The wash-sale rule rarely changes whether you eventually get your deduction — it changes when. For a buy-and-hold investor that timing shift is harmless; for someone counting on a current-year loss to offset gains, it can be a costly surprise. Treat every loss in a taxable account as a wash-sale candidate, space your re-entries beyond 30 days when you want the deduction now, and consult a tax professional whenever options sit on both sides of a loss.

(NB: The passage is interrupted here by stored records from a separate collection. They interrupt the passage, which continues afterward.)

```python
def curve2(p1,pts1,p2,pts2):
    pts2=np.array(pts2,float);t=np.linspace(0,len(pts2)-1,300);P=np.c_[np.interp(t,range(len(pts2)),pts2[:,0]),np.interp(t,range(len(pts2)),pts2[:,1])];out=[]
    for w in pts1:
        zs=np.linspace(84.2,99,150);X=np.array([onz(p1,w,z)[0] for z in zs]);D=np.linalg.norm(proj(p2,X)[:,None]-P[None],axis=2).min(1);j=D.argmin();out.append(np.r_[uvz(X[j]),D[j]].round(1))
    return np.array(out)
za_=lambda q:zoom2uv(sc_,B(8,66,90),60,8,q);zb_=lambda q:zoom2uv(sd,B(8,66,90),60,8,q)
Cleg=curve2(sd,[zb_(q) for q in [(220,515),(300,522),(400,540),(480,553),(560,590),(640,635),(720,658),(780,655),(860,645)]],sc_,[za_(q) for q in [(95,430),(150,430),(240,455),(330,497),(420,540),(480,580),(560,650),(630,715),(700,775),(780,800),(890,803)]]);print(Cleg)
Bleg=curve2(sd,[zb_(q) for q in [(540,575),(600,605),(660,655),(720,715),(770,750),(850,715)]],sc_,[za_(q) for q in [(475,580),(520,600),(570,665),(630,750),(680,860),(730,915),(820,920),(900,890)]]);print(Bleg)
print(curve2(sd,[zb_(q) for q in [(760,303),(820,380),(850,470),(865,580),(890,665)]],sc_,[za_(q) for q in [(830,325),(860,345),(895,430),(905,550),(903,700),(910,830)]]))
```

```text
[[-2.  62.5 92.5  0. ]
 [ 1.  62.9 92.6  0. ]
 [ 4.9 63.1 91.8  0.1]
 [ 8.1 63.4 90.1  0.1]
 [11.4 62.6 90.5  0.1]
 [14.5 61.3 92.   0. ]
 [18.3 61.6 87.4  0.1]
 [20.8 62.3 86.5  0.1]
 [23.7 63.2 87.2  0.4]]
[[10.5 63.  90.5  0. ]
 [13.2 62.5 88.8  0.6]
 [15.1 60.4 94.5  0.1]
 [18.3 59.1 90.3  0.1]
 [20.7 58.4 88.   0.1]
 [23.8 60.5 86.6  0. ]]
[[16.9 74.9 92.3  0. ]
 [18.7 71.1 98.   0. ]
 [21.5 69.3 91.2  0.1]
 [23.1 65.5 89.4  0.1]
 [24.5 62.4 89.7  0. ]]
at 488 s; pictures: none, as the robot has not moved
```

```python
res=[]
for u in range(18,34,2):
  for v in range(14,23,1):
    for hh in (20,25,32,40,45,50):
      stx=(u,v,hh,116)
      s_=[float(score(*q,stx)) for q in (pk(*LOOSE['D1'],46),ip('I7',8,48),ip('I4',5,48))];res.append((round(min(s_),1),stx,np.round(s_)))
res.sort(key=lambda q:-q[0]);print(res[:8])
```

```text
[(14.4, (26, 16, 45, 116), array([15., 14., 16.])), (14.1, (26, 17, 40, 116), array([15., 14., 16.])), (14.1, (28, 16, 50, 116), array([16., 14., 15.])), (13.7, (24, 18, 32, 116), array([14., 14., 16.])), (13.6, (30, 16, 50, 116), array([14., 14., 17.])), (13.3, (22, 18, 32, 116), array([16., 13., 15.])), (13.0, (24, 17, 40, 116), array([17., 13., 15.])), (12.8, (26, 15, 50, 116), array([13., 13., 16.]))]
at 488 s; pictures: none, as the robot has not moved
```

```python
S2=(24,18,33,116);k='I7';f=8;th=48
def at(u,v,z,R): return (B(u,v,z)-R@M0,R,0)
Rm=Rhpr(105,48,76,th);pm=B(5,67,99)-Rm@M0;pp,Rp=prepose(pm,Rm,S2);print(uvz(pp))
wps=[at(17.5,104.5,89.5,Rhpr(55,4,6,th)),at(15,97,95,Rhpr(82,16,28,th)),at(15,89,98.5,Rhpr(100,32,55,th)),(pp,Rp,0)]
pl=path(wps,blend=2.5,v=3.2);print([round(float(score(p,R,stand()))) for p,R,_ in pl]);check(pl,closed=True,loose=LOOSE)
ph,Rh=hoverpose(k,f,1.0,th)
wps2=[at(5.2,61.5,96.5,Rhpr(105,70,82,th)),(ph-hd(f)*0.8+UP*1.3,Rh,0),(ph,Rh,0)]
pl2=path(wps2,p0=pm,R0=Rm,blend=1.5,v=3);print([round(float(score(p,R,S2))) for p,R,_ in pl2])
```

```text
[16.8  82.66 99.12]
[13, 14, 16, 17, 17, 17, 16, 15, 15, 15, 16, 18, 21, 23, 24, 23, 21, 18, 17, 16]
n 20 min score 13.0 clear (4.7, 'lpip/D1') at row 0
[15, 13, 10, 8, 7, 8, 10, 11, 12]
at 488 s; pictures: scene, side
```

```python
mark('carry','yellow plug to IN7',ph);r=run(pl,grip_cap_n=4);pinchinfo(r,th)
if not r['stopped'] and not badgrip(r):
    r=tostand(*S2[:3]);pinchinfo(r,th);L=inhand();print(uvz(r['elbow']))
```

  • The wash-sale rule (IRC §1091) applies to options, not just stock — same-underlying calls and puts can count
  • The window is 61 days: 30 before, the sale day, and 30 after
  • A disallowed loss is deferred into the replacement's basis, not destroyed; holding period carries over
  • Rolling a covered call at a loss can trip it; rolling a winner for a credit cannot (no loss exists)
  • No wash-sale tracking applies inside an IRA or Roth IRA — a reason to roll there
  • Report disallowed losses on Form 8949 with code W; keep your own records

Related Internal Guides

Calculators Mentioned

Official Sources

Frequently Asked Questions

Yes. IRC §1091 is not limited to stock — it applies to a loss on stock or securities when a substantially identical security is reacquired within 30 days before or after the sale, and that replacement can be an option. Selling stock at a loss and then buying a call on the same stock, or rolling a losing short call into a substantially identical one, can trigger the rule.